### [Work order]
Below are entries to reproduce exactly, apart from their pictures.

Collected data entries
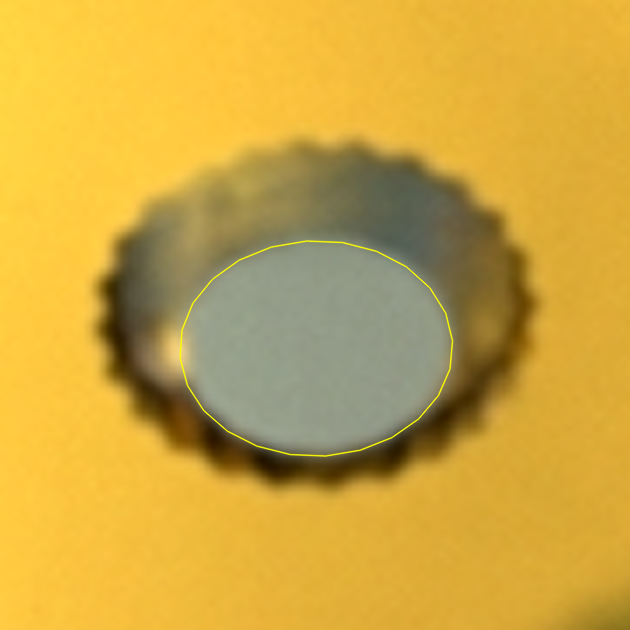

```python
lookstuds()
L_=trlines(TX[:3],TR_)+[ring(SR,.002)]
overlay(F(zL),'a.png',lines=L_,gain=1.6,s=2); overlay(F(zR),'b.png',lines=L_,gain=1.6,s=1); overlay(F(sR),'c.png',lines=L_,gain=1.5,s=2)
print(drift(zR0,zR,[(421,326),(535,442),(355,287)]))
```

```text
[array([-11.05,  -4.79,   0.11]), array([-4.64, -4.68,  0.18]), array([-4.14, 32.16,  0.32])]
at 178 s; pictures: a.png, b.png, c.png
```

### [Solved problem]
```python
lookstuds()
L_=trlines(TX[:3],TR_)+[ring(SR,.002)]
overlay(F(zL),'a.png',lines=L_,gain=1.6,s=2); overlay(F(zR),'b.png',lines=L_,gain=1.6,s=1); overlay(F(sR),'c.png',lines=L_,gain=1.5,s=2)
print(drift(zR0,zR,[(421,326),(535,442),(355,287)]))
```

```text
[array([-11.05,  -4.79,   0.11]), array([-4.64, -4.68,  0.18]), array([-4.14, 32.16,  0.32])]
at 178 s; pictures: a.png, b.png, c.png
```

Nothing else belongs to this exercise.